The jury rendered the following verdict: "We find for the plaintiff $510 on account of wantonness." On the motion for new trial the Court held that there was some evidence of actual damages, the amount paid for the delivery of the message, and there was some evidence of a wilful failure to deliver, and so refused to set aside the verdict.

We do not deem it important to consider the exceptions in detail. The vital and controlling question is whether there was any evidence of wilfulness. If there was, the exceptions show no reversible error: if there was not, there should be a reversal.

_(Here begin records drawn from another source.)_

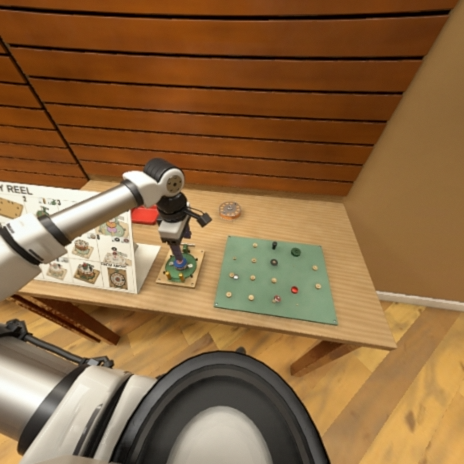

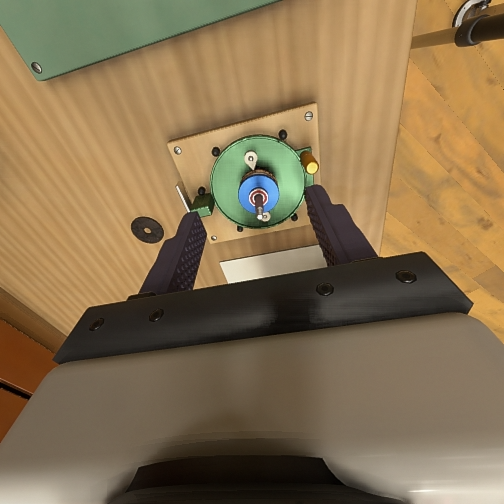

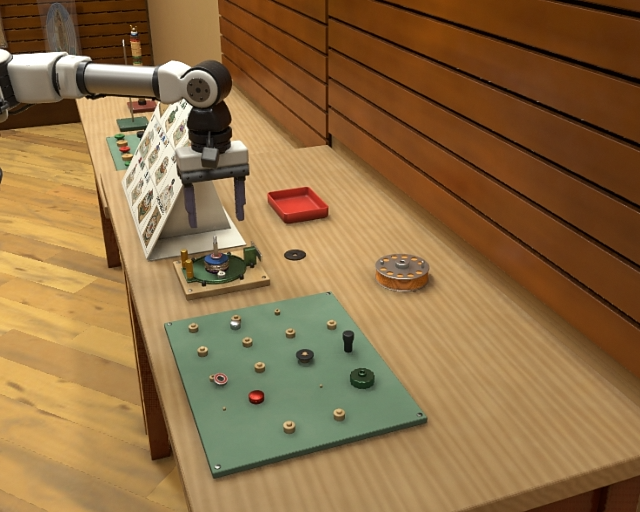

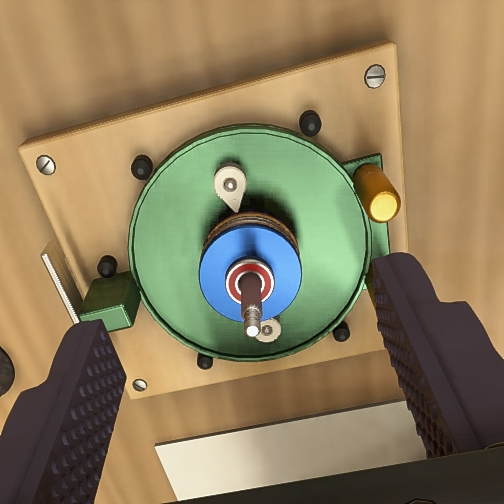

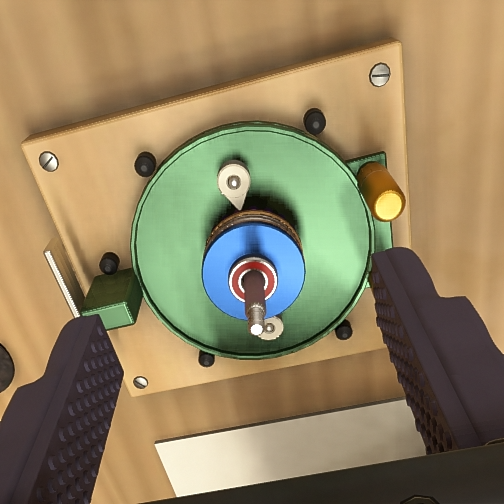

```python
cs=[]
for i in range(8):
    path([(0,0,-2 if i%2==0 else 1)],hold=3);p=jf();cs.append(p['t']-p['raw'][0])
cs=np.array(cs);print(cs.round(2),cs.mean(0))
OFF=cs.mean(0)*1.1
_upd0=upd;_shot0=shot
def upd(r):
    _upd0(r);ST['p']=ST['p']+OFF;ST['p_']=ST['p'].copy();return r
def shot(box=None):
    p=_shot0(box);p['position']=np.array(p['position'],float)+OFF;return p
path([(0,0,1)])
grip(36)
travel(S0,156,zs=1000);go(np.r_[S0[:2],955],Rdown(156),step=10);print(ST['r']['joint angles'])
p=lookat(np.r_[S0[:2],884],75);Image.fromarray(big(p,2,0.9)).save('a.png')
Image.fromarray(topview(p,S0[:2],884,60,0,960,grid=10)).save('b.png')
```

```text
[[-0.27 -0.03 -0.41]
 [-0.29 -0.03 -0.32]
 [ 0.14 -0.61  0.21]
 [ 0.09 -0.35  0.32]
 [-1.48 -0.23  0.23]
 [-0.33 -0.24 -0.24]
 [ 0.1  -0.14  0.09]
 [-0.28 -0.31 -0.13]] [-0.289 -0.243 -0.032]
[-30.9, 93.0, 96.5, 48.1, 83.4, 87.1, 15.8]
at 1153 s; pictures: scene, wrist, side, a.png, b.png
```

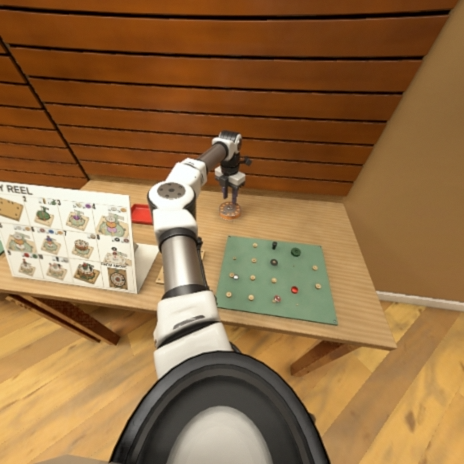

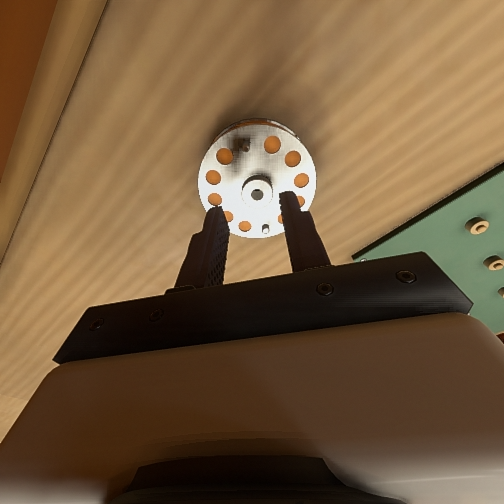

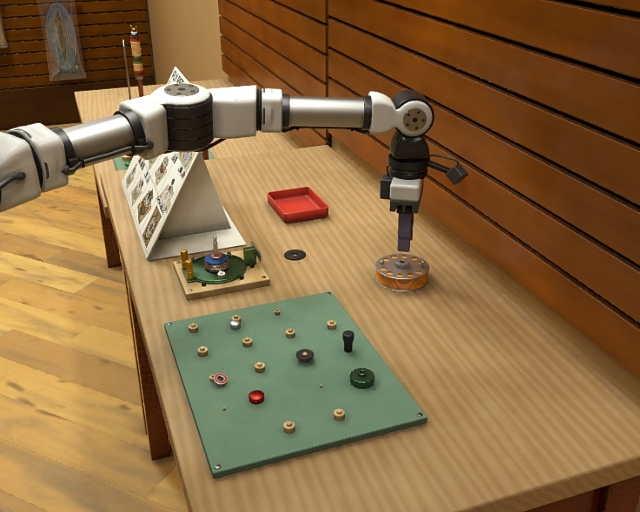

The evidence tends to show that, a very disastrous fire having occurred in the town of Newberry, there was an unusual flood of telegraphic messages, between 300 and 400 coming in and going out of the Newberry office, so much so that one or two assistant operators and an extra messenger boy were employed. The messengers were kept very busy all day delivering messages. The managing operator, Miss Dean, had lost all her property in the fire, but remained at her post. The message in question was promptly received at the Newberry office at 4:10 p. m., and at 8:15 p. m. was reported undelivered to the Whitmire office, with request for a better address, to which no answer was received. At that time plaintiff had returned to her residence, several miles from Whitmire, and so far as appears no better address was left at the Whitmire office. The message on its receipt was promptly given to Carl Epting, the extra messenger boy. He brought it back to the office two or three times during that afternoon, and was each time sent out again with the message and others for delivery. The operator *Page 513 had taken charge of the office several months before, but did not know Mr. George W. Pearson or his address, nor did the messenger boy in charge of this message know him or his address, although it appears that Mr. Pearson was an old citizen and resident of the town, living within several blocks of the telegraph office. The regular messenger boy, Ellison Adams, knew Mr. Pearson, and, if the message had been placed in his hands, he stated that he would have delivered it. When the operator, Miss Dean, was asked why she did not turn over the message to the regular messenger boy, she stated as soon as the extra messenger brought back the message she would start him out again, and in the meantime the regular messenger boy had gone out of the office. The messenger Epting testified that he had made three efforts to find Pearson, that he inquired at the hotels and examined the register, inquired at the postoffice and of other persons whose names he could not mention.

While the evidence did leave room for an inference that greater diligence would probably have resulted in a delivery of the message and so support a verdict for compensatory damages, there was no reasonable foundation for an inference that there was a wilful or wanton neglect of duty warranting punitive damages, in view of the undisputed evidence of effort to deliver and the extraordinary circumstances of difficulty attending the conduct of defendant's business on that occasion.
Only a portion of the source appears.